Docker – Part 4 – Networking

By Huntly Cameron Uncategorized

If you’ve been following along with this series you’ll have both the PHP API image and the React image.

When we’re running these images as containers, there’s double the effort of having to start each one individually. The React app depends on the PHP API.

If you’ve got the two PHP API and React containers running, you can stop and remove them.

docker stop php-api
docker stop react-slim
docker stop react # if you still have this running!

Luckily, we can use docker compose to help us with this. Anywhere on your computer, but somewhere that makes sense, create a php-react-bundle.yml file.

In that file add the following:

services:
  react:
    image: react-slim
    depends_on:
      - api
    ports:
      - 80:80

  api:
    image: php-simple-api
    ports:
      - 8080:8080

If you’ve not come across YAML before, indentation matters and typically 2 spaces are used for indentation. Any modern editor should pick this up for you.

Hopefully that file doesn’t seem two crazy. We’re telling docker compose that we want two services: our React app, and our PHP API. We’re putting it down as a condition that the react app depends on the API.

This means that when the containers are created, the PHP one, although second in the file, will be created before the React container.

To spin up our application, now we run:

docker compose -f php-react-bundle.yml up -d

This tells docker compose to take our file, essentially an application blueprint, and spin up the containers needed in detached mode so as not to take over the terminal showing us the logs from each of the containers.

Side note: if we had named it docker-compose.yml or compose.yaml or any variation thereof, it would have automatically picked it up.

Try running it with and without the -d flag at the end. You can also rename the file to compose.yml and run it without the -f flag too!

Networks

When you ran the compose for the first time, you probably got some output that looks like the following:

[+] Running 3/3
 ✔ Network me_default    Created
 ✔ Container me-api-1    Created
 ✔ Container me-react-1  Created  

The Network ‘me_default’ is not something we defined anywhere, so whats going on? Docker compose has created a custom network for us in which to run our containers in.

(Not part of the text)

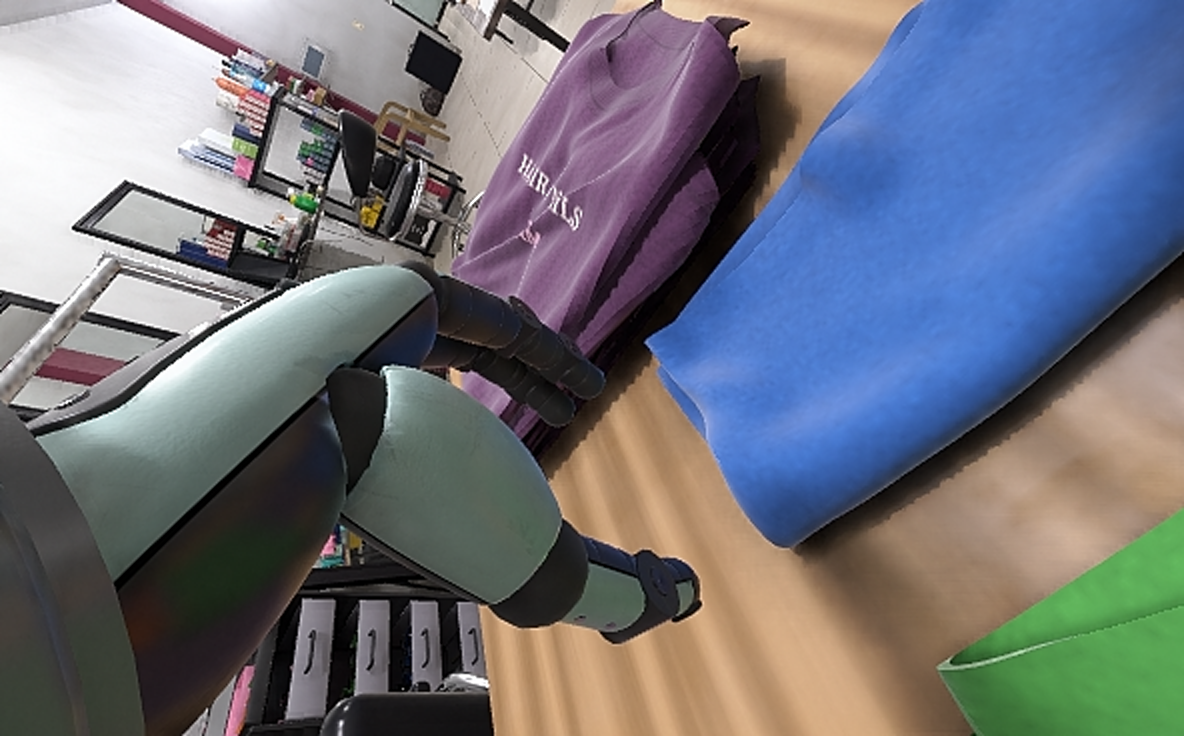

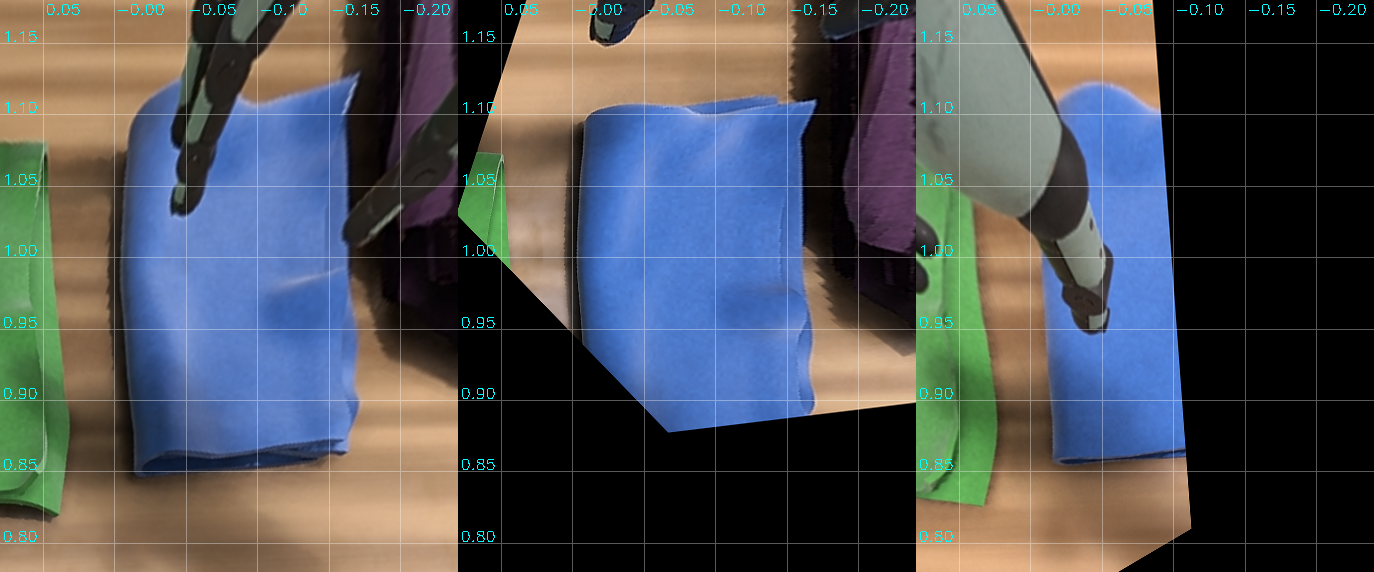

Docker networking is a fairly complex subject. But for our purposes we only need to know a few of the basics.

First what is a docker network? A network in docker is a isolated networking layer that we can attach containers to. This allows us to keep containers isolated and only access other containers that are in the same network.

The handy thing about docker networks is they have their own internal DNS that maps to the container names. If you have a container called “my-api”, and another called “my-cli-app”. Then from your “my-cli-app” you could make network requests to “my-api”. E.g curl http://my-api/some/path

When using docker compose, this DNS resolution is on the service, rather than the container. If we had some sort of CLI tool on our react container, we could contact the API via curl http://api/greeting/

In the context of this series, what this boils down to is that we could spin up multiple WordPress websites on the same host with each group of containers contained so that sites A, and B have their own dedicated networks. This means that each site can’t directly talk to each others containers as we wouldn’t want site A to access site B’s database for instance.

There are a few types of docker networks:

  • None: absolutely no network. Completely isolated.
  • Bridge – the default type of network. A private isolated network that we can attach one or more containers to.
  • Host – directly use the host machines networking. This makes containers to appear as running applications on the host by removing the isolation layer.

As well as these, there area also more advanced ones that are out of scope of this series: ipvlan, macvlan, and overlay.

All docker containers on bridge networks will have access to the host’s network to reach out to the internet, unless specifically configured otherwise.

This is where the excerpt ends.